The Roku (I never really figured out if it was pronounced “rock you” or “row coupe”?) is indeed a simple device. Plug it in, connect the HDMI cable to your TV, sign into your wireless network (maybe the most difficult part of the process since typing with a simple remote is always challenging) and you are in business. As advertised, you can be watching Netflix or Hulu Plus literally within minutes of opening the box. The picture looks pretty good but as many people have noted you probably won’t get true 1080p output through many wireless internet connections. There are many channels available but mostly I will just use this product to stream Netflix and Hulu to my TV; I believe I will eventually cut the cord with cable completely.

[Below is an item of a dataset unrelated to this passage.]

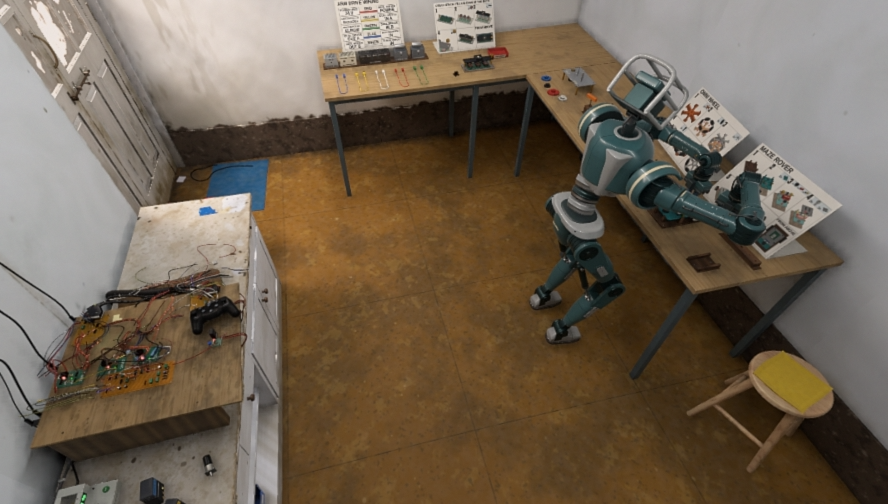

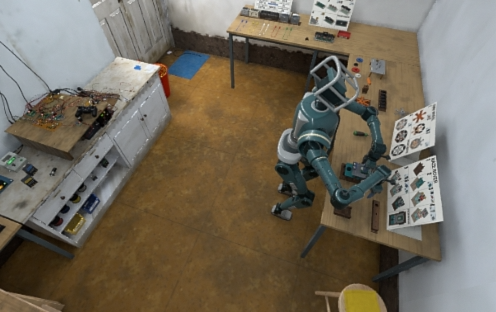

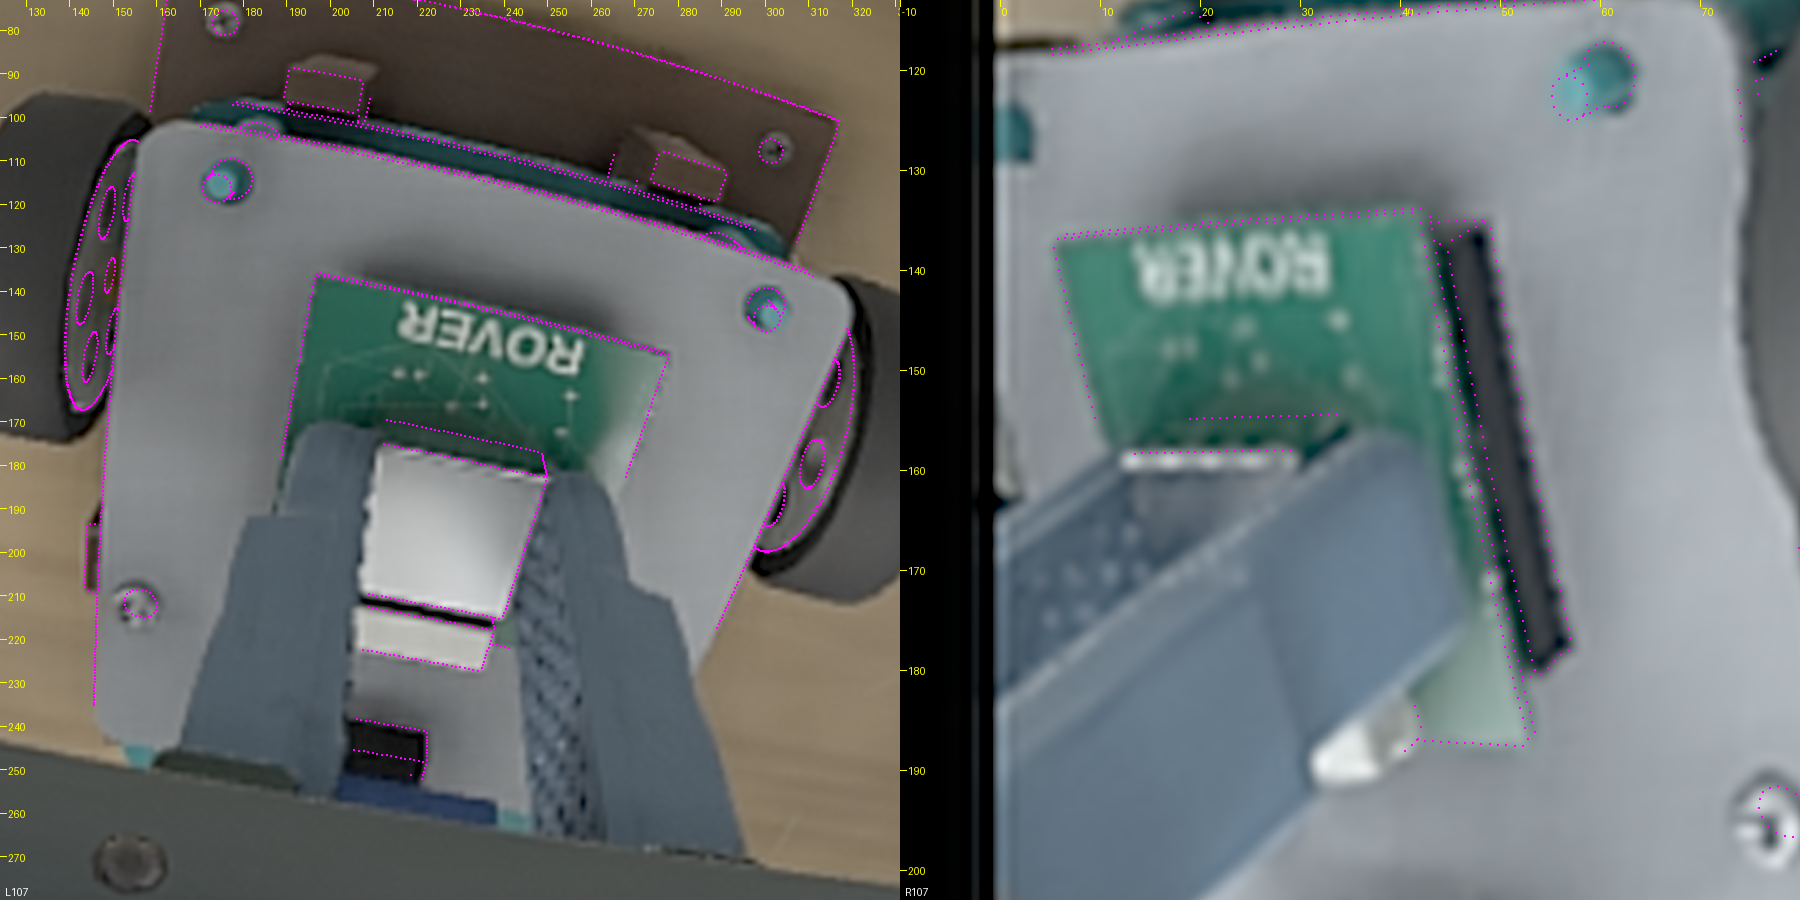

Things I like about the device: Super simple to set up, Roku seems to be actively working with content providers as shown by recent introduction of HBOGo app (need HBO subscription – or at least to know someone with one!) and the most recent version of Netflix which provides a Closed Captioning option (handy if you are in an apartment and don’t want to be blasting the volume late at night), great value. Also can integrate with cloud services to display saved pictures, videos, etc.
Things I don’t like about the device: Non-premium content is pretty scant – there are some news programs and audio streams, but without Netflix/Hulu/Amazon streaming one would be pretty disappointed with the options for mainstream entertainment. Apparently Crackle is an option but I’m pretty sure I got a virus from Crackle ads last year so I’m staying away from that one. Would be nice if there was a wired option (looks like there was in a previous version) would perhaps improve the video output up to true 1080p. Not really a lot to dislike, these are quibbles.
As you can see, the connections are indeed super simple, most people will just use the HDMI slot but there is a output for a composite video cable as well as a MicroSD slot if additional memory is needed for apps or games. There is a reset button as well which I have not had to use as of yet – I hope this is not an ominous reminder of the frequent hangup problem from the silver log Roku of old, but I’m pretty confident they got those problems ironed out. Overall the Roku 2 XD is very much worth the price – if you already have subscriptions to Netflix and Hulu, you can certainly extract $80 of happiness from being able to watch those services on your big screen tv.